リース負債に係る金利費用は「注記38.金融収益および金融費用 (2) 金融費用」をご参照ください。
(3) キャッシュ・アウト・フロー
リースに係るキャッシュ・アウト・フローの合計額は、「注記41.連結キャッシュ・フロー計算書の補足情報 (2) リースに係るキャッシュ・アウト・フロー」をご参照ください。
(4) 契約しているがまだ開始していないリース
当社グループの一部の契約は、定期建物賃貸借予約契約を締結しているものの、リースの開始日を迎えていないため、リース負債の測定に反映されていません。当該リース契約により保有する使用権資産の原資産クラスは通信ネットワーク用不動産であり、翌連結会計年度以降にリースの開始日を迎え、リース期間は15年です。翌連結会計年度以降の総支払予定額は12,079百万円です。
(貸手側)
当社グループは、法人向けの携帯端末レンタルサービスを提供しています。携帯端末のリース取引は、当社グループの通信サービスを受けることを条件に提供されるものであるため、これらの取引から発生する収益の受取額を、携帯端末リースと通信サービスの公正価値を基に、リースによる受取額とそれ以外に配分しています。

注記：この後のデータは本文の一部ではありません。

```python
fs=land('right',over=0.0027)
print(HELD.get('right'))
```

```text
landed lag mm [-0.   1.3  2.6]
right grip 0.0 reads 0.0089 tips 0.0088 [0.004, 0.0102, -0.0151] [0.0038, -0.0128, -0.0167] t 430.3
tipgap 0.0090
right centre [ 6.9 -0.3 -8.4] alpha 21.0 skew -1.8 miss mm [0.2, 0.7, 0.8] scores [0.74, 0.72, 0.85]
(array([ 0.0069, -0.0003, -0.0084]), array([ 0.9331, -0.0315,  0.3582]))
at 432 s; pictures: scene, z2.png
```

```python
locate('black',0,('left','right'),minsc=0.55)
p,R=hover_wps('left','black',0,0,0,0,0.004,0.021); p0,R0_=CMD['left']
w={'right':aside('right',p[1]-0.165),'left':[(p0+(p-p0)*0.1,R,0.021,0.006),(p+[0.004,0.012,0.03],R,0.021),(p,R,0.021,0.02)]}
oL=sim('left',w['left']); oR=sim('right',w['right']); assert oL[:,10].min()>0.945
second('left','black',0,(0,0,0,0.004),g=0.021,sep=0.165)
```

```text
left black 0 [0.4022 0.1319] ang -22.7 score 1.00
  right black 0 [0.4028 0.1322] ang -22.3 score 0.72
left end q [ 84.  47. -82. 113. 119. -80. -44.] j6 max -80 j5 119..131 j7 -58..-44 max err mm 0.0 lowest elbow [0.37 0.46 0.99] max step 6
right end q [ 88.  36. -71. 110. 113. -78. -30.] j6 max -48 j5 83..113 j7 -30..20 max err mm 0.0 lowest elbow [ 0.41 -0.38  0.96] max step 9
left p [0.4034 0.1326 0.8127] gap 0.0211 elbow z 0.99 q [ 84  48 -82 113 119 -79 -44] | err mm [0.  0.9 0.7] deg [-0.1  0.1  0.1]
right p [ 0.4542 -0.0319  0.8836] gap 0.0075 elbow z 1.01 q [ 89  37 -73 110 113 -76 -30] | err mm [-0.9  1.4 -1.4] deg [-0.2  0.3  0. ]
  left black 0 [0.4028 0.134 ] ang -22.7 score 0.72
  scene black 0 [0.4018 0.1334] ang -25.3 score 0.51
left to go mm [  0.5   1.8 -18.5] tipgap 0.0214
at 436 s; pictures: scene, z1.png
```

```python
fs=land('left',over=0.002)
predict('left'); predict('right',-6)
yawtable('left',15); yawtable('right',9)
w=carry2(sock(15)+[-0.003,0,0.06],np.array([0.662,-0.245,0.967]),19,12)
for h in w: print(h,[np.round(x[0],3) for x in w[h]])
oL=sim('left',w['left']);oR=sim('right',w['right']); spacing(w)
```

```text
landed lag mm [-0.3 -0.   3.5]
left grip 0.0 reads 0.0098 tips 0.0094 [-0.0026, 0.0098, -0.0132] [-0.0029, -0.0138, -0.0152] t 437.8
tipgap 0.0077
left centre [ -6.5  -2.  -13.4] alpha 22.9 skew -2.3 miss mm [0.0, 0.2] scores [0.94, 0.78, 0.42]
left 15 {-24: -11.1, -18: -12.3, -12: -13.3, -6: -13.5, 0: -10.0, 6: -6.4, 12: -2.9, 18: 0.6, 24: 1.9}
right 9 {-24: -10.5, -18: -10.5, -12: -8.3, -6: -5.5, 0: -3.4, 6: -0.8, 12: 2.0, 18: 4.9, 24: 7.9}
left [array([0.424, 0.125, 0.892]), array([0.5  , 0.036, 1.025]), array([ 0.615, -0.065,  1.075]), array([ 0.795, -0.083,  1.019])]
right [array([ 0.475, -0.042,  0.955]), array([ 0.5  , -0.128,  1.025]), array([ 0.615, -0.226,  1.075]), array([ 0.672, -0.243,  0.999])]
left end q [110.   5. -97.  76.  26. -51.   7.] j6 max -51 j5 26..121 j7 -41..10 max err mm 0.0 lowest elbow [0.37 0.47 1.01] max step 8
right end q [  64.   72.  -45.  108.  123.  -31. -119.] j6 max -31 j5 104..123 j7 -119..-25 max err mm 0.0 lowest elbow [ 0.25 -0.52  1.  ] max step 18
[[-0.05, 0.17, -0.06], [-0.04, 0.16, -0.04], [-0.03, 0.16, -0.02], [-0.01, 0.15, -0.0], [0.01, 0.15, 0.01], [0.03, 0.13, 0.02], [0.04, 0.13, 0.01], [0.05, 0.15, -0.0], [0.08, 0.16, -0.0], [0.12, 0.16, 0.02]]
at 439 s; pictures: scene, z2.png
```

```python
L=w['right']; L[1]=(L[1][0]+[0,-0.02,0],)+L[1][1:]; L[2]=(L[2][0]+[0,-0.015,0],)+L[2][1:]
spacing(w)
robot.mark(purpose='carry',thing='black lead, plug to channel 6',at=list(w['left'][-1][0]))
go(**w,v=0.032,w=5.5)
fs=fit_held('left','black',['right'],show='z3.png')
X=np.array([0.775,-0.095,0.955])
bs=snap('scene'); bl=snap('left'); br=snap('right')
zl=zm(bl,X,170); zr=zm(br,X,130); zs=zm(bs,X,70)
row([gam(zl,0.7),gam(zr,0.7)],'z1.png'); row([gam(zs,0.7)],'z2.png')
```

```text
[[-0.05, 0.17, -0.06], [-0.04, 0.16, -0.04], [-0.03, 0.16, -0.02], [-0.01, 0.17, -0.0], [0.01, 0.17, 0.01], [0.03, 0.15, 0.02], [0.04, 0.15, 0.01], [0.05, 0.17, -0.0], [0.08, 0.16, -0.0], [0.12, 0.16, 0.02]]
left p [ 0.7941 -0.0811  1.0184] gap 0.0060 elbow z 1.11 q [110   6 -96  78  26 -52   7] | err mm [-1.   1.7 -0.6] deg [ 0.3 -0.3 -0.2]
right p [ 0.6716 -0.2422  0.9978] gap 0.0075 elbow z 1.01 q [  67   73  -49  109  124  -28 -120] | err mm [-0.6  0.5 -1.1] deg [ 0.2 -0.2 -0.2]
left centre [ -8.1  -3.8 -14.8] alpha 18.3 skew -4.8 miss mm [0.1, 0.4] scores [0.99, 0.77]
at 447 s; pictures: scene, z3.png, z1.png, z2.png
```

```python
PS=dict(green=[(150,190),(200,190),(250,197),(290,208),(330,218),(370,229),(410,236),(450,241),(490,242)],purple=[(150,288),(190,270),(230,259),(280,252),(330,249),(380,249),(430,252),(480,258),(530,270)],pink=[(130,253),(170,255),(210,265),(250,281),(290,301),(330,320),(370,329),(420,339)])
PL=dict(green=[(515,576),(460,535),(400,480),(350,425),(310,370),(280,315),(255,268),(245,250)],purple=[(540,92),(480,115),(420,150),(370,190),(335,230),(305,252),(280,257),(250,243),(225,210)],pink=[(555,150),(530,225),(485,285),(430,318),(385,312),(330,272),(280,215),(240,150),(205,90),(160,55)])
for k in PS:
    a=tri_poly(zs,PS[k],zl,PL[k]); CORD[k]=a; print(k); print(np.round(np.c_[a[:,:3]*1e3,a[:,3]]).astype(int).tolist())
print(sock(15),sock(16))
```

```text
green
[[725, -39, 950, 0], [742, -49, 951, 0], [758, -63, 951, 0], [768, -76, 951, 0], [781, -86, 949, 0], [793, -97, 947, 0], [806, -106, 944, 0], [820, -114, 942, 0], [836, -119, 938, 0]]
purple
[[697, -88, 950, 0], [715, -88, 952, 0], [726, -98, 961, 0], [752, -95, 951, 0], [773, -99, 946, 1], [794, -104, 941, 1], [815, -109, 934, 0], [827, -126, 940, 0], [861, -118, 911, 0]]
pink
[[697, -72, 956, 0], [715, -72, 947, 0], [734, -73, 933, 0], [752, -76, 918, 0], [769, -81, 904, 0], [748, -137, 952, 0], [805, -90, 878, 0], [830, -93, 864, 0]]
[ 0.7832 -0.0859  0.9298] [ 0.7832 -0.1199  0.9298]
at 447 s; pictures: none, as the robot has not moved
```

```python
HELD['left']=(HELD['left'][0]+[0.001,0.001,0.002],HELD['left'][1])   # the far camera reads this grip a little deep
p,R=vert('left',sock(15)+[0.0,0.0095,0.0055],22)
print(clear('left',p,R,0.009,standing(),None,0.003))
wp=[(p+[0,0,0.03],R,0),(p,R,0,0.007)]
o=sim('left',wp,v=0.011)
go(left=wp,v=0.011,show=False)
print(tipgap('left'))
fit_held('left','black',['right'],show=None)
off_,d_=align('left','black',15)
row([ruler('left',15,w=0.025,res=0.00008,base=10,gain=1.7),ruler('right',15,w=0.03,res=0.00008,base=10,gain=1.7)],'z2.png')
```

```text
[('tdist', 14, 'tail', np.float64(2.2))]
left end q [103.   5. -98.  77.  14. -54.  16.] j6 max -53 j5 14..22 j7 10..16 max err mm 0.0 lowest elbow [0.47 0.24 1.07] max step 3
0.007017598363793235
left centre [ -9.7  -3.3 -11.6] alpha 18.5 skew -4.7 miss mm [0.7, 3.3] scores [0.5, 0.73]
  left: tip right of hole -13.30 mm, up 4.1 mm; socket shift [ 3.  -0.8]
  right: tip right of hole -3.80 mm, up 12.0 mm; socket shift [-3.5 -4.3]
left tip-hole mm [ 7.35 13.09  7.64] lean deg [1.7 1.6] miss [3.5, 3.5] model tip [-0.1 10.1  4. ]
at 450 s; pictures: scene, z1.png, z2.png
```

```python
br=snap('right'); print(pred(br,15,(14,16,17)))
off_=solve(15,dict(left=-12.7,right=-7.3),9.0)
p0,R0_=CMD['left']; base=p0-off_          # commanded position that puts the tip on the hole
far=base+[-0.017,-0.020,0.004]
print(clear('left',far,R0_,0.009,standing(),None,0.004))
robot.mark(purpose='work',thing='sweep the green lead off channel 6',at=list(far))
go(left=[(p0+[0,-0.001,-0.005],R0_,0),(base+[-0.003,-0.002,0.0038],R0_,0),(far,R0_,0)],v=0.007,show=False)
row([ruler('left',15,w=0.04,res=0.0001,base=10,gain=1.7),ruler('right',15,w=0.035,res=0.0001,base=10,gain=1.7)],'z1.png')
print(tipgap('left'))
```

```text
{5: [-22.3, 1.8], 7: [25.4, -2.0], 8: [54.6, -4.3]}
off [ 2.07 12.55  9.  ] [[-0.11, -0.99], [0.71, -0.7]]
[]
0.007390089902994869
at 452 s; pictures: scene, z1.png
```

当社グループは、携帯端末のリース終了後に下取り業者に販売しています。携帯端末の残存資産リスクに対して複数の下取り業者から買取価格を入手するとともに、定期的に買取価格を観察して推移を確認しています。
(1) ファイナンス・リース
ファイナンス・リースについて連結損益計算書に認識した収益の内訳は、以下の通りです。
| (単位:百万円) | ||||
| 2022年3月31日に 終了した1年間 | 2023年3月31日に 終了した1年間 | |||
| 販売損益(純額) | 209 | △67 | ||
| 正味投資未回収額に対する金融収益 | 113 | 93 | ||
| 合計 | 322 | 26 | ||
このうち、2023年3月31日に終了した1年間におけるサブリースによる収益は964百万円です。(2022年3月31日に終了した1年間は938百万円です。)
期末日現在の割引前のリース料総額および正味リース投資未回収額の満期分析は、以下の通りです。
2022年3月31日
| (単位:百万円) | ||||||||
| 割引前の リース料総額 | リース料債権に関する 未稼得金融収益 | 割引後の 無保証残存価値 | 正味リース投資 未回収額 | |||||
| 1年以内 | 14,301 | △90 | - | 14,211 | ||||
| 1年超2年以内 | 8,449 | △40 | - | 8,409 | ||||
| 2年超3年以内 | 3,125 | △12 | - | 3,113 | ||||
| 3年超4年以内 | 380 | △1 | - | 379 | ||||
| 4年超5年以内 | 38 | △0 | - | 38 | ||||
| 5年超 | - | - | - | - | ||||
| 合計 | 26,293 | △143 | - | 26,150 | ||||
2023年3月31日
| (単位:百万円) | ||||||||
| 割引前の リース料総額 | リース料債権に関する 未稼得金融収益 | 割引後の 無保証残存価値 | 正味リース投資 未回収額 | |||||
| 1年以内 | 13,174 | △60 | - | 13,114 | ||||
| 1年超2年以内 | 7,576 | △26 | - | 7,549 | ||||
| 2年超3年以内 | 3,156 | △9 | - | 3,148 | ||||
| 3年超4年以内 | 444 | △2 | - | 442 | ||||
| 4年超5年以内 | 60 | △0 | - | 60 | ||||
| 5年超 | 1 | △0 | - | 1 | ||||
| 合計 | 24,411 | △97 | - | 24,314 | ||||
(2) オペレーティング・リース
オペレーティング・リースに係るリース料の満期分析は、以下の通りです。
2022年3月31日
| (単位:百万円) | ||
| 2022年3月31日 | ||
| 1年以内 | 22,735 | |
| 1年超2年以内 | 13,484 | |
| 2年超3年以内 | 4,993 | |
| 3年超4年以内 | 33 | |
| 4年超5年以内 | - | |
| 5年超 | - | |
| 合計 | 41,245 | |
2022年3月31日に終了した1年間におけるオペレーティング・リースのリース収益(指数またはレートに応じて決まるものではない変動リース料を除く)は、53,448百万円です。
うち、サブリースによる収益は6,553百万円です。
オペレーティング・リースの対象となっている有形固定資産の取得原価の増減、減価償却累計額及び減損損失累計額の増減および帳簿価額は、「注記13.有形固定資産」をご参照ください。
2023年3月31日
| (単位:百万円) | ||
| 2023年3月31日 | ||
| 1年以内 | 25,630 | |
| 1年超2年以内 | 16,155 | |
| 2年超3年以内 | 7,429 | |
| 3年超4年以内 | 265 | |
| 4年超5年以内 | 3 | |
| 5年超 | - | |
| 合計 | 49,482 | |
2023年3月31日に終了した1年間におけるオペレーティング・リースのリース収益(指数またはレートに応じて決まるものではない変動リース料を除く)は、54,531百万円です。
うち、サブリースによる収益は5,046百万円です。
オペレーティング・リースの対象となっている有形固定資産の取得原価の増減、減価償却累計額及び減損損失累計額の増減および帳簿価額は、「注記13.有形固定資産」をご参照ください。